The explosion occurred at dusk of the day after we had fully upgraded the safehouse.
Angela and I were seated on the living room couch, which had been pulled away from the wall in order to place it where it would not show through the picture window. We had just turned on the floor standing room lights and were discussing Emily’s progress at the PISS gun range. She could now reliably hit a stationary man target at room length distance even if she wasn’t able to put multiple rounds reliably in the heart area known as “center of mass”, so Angela had the PISS Armorer issue her a Glock 43 and a kydex plastic paddle holster, the same set up I was using in my stretch waisted and snug leisure capris with a kydex paddle holster I borrowed from him as well. Elizabeth had the Ruger wheelgun. We were carrying openly and outside the waist band and I had been trying out various locations since I’d always purse carried up to now. At the moment I was using Ralph’s style with the gun behind my back cheated right.
I was nervous about arming Emily this early, but Angela insisted we needed as many guns and shooters as possible. I also made a mental note that I was going to need, rather quickly, more concealed gun friendly leisure clothes than I currently possessed.
Emily and Lady Chief were in the kitchen sharing recipes and superintending our dinner: fresh Pacific sandab fish stew, fresh baked bread, with Romaine and Endive salad. Lady Chief had found a can of lard in the pantry and had made her superb apple pie, which was cooling on the kitchen counter. In the end, she insisted, lard was still the best shortening for real pie crust. Two more bottles of Saskatchewan, Pinot Gregorio this time, were airing out.
Elizabeth and Ralph were napping, in her bedroom, and on a basement cot, respectively. Since Ralph would be on evening and night duty immediately after
dinner so Angela could nap early for late night to morning duty before our next trip to the gun range, he was napping in his clothes. Elizabeth, however, from long years as whore and madam, where you either did an underwear strip tease or let the John get erect by undressing you, was stark naked in her bed. Because of her 75 years, she took an early evening nap regularly to be refreshed for dinner and after.
Both David and Donald were headed to the safehouse to join us for dinner and for continuing to interview Lady Chief in the evening. Since the monitor block had finally been installed to the far left of the living room window, Donald left PI first, bringing 3 technicians for 24/7 coverage of the CCTV monitors and an interior alarm on the new monitor block. The watcher on duty would activate it in the event of an intrusion into the light path surrounding the entire house. The automatic and doorstop alarms were still on order, so we needed constant human eyes on the problem. And two extra cots for them were coming with them in the electrocar trunk.
The bomb was on the undercarriage, just below the driver’s seat, of Donald’s fresh PI electrocar. How it got there is still unknown, but the best guess, given Donald’s chronically sloppy tradecraft, is that he had slipped into the habit of changing cars in the same sequence. A watcher who knew the current car could reliably predict the next for the bomber.
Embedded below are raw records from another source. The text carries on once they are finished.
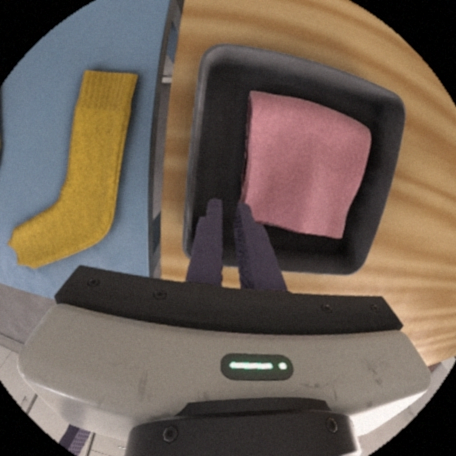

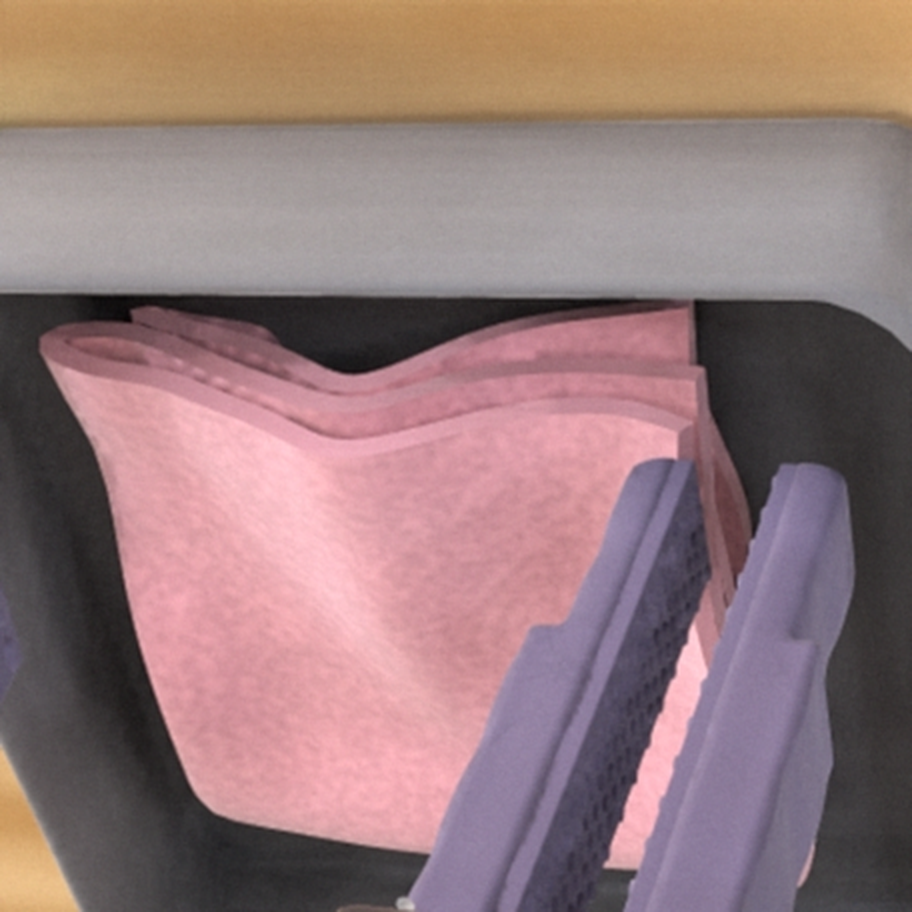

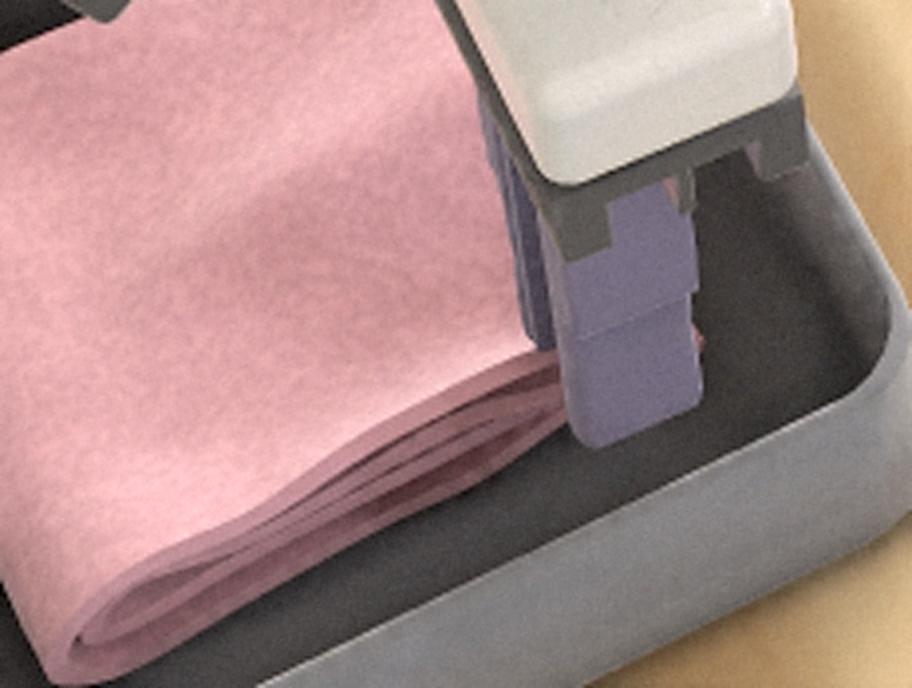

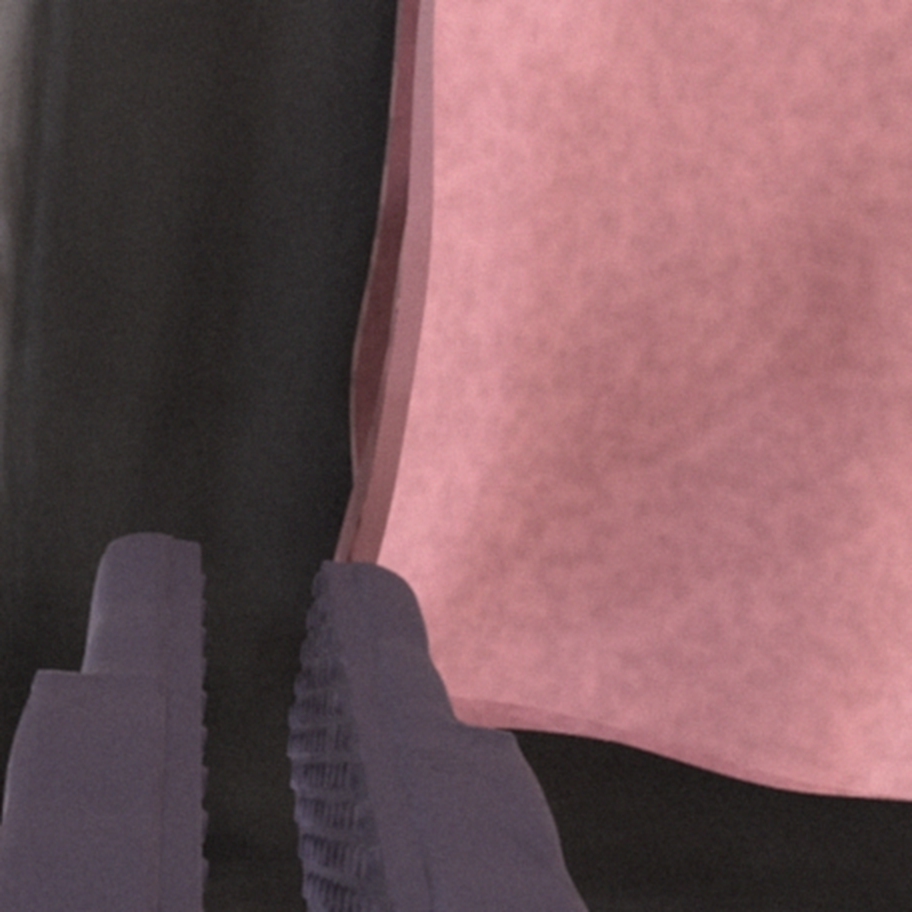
We had finally broken his habit of parking directly in front of the house on the opposite side of the street. His protocol now was to drive several blocks past the house, use the four left turns maneuver to check for tailing cars, and, if he was clean, to stop briefly in front of the safehouse walk when a passenger needed to disembark, then park several blocks away in the same direction he was traveling.
The Truth Team must have been hiding within sight of the house, since they detonated the bomb as soon as Donald stopped. Once again the bomb was far larger than necessary, shattering a block’s worth of windows facing the blast wave. There were no neighborhood casualties. The electrocar was lifted up, flipped over, and landed upside down on the safehouse lawn. No one in the car survived. The blast blew out both picture windows, knocking over the heavily bottom weighted indoor plants and throwing the dining room screen into the overturned dining room table.
The living room screen smashed into the rear wall and hundreds of razor sharp glass shards flew through each room. Angela and I were both thrown ass over teakettle backwards as couch rolled over and this, luckily, protected us from the glass. The two cooks were knocked to the floor and dinner was blown off the stove with hot fish stew flying everywhere. The wine bottles didn’t break, but they remained on the floor slowly gurgling their contents off. The apple pie landed in a classic and perfect pie fight slapstick circle, then slid down the wall.